Keep the break-glass FIDO2 admin excluded from all of this throughout; it is your guaranteed way back into the org if a rollback step itself goes wrong.
Common pitfalls
- Disabling Password org-wide on day one. This is the classic lockout. Always scope the “Password: Disabled” enrollment policy to a migrated group and keep the default intact.
- Editing default policies instead of adding rules above them. You lose your clean fall-through and your fast rollback. Add new, higher-priority rules; never mutate the catch-all.
- No break-glass key. If your only admin is subject to the new passwordless policy and something misconfigures, you are locked out of your own tenant. Enroll a YubiKey on an excluded admin first, before anything else.
- Device Assurance thresholds the fleet cannot meet. Pinning a minimum OS version newer than most laptops run, or a Falcon ZTA score most devices fail, mass-denies legitimate users. Baseline the fleet, set the bar at the current reality, then ratchet.
- Forgetting MDM attestation. Without it, “managed device” is unverifiable and Okta Verify side-loaded onto a personal machine can pass — silently defeating the device-bound guarantee.
- Two policy engines disagreeing. Enforcing the same control independently in both Okta and Entra Conditional Access leads to confusing, hard-to-debug denials. Make Okta authoritative for the auth decision; use Entra CA as defense-in-depth.

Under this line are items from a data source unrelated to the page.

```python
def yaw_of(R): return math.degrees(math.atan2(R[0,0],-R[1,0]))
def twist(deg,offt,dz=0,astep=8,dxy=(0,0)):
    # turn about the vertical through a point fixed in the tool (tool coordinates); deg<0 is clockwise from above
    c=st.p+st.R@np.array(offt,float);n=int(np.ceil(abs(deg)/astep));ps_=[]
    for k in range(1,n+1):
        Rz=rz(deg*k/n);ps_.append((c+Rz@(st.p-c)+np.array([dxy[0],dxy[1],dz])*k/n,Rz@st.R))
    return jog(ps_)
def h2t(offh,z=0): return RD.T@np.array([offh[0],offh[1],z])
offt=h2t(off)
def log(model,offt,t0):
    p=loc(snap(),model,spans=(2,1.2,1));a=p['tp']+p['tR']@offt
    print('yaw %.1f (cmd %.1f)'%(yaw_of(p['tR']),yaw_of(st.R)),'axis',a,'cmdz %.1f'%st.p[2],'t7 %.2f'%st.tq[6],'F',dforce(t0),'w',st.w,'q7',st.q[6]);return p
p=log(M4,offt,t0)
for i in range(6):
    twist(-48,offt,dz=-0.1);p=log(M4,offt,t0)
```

- No telemetry before rollout. Flipping policy without a Dynatrace/Datadog success-rate graph means your first signal is the help desk. Stand up the dashboard first.
Security notes
This rollout is Zero Trust at the front door: the only accepted factor is hardware-bound and origin-checked, so credential phishing, OTP relay, and session-cookie replay from look-alike domains all stop working — which was the threat that started the project. Posture is continuous, not one-time: tie the CrowdStrike Falcon ZTA signal in so a device whose EDR is unhealthy loses access regardless of a valid key, and require secure hardware so private keys never leave the Secure Enclave/TPM. Keep the Okta admin API token short-lived and pulled from HashiCorp Vault, never committed to the Terraform repo. Retain a FIDO2 break-glass path and exclude it from policy. Pipe every DENY and policy change to your SIEM, and route a sustained denial spike to a ServiceNow incident so security investigates a ticket, not a log line.
Cost notes
The licensing reality: FastPass and Device Assurance require Okta Adaptive MFA / Identity Engine tiers (Device Assurance is typically an add-on) — confirm entitlement before you design, because the policy controls above assume it. The non-license costs are mostly one-time: the MDM to push Okta Verify and provide attestation (you likely already run Jamf/Intune), the CrowdStrike Falcon integration (already deployed if EDR is in place — Okta consumes the existing signal at no extra agent cost), and the engineering time to template policies in Terraform. Against that, the savings compound: passwordless removes the single largest help-desk category — password resets — and phishing-resistant auth removes the incident-response and breach exposure that one successful credential-relay can cost. Run it through your GitHub Actions/CI as code rather than click-ops, and the ongoing operational cost is a code review per change, with Datadog/Dynatrace giving you the success-rate signal that keeps a bad push from becoming an outage.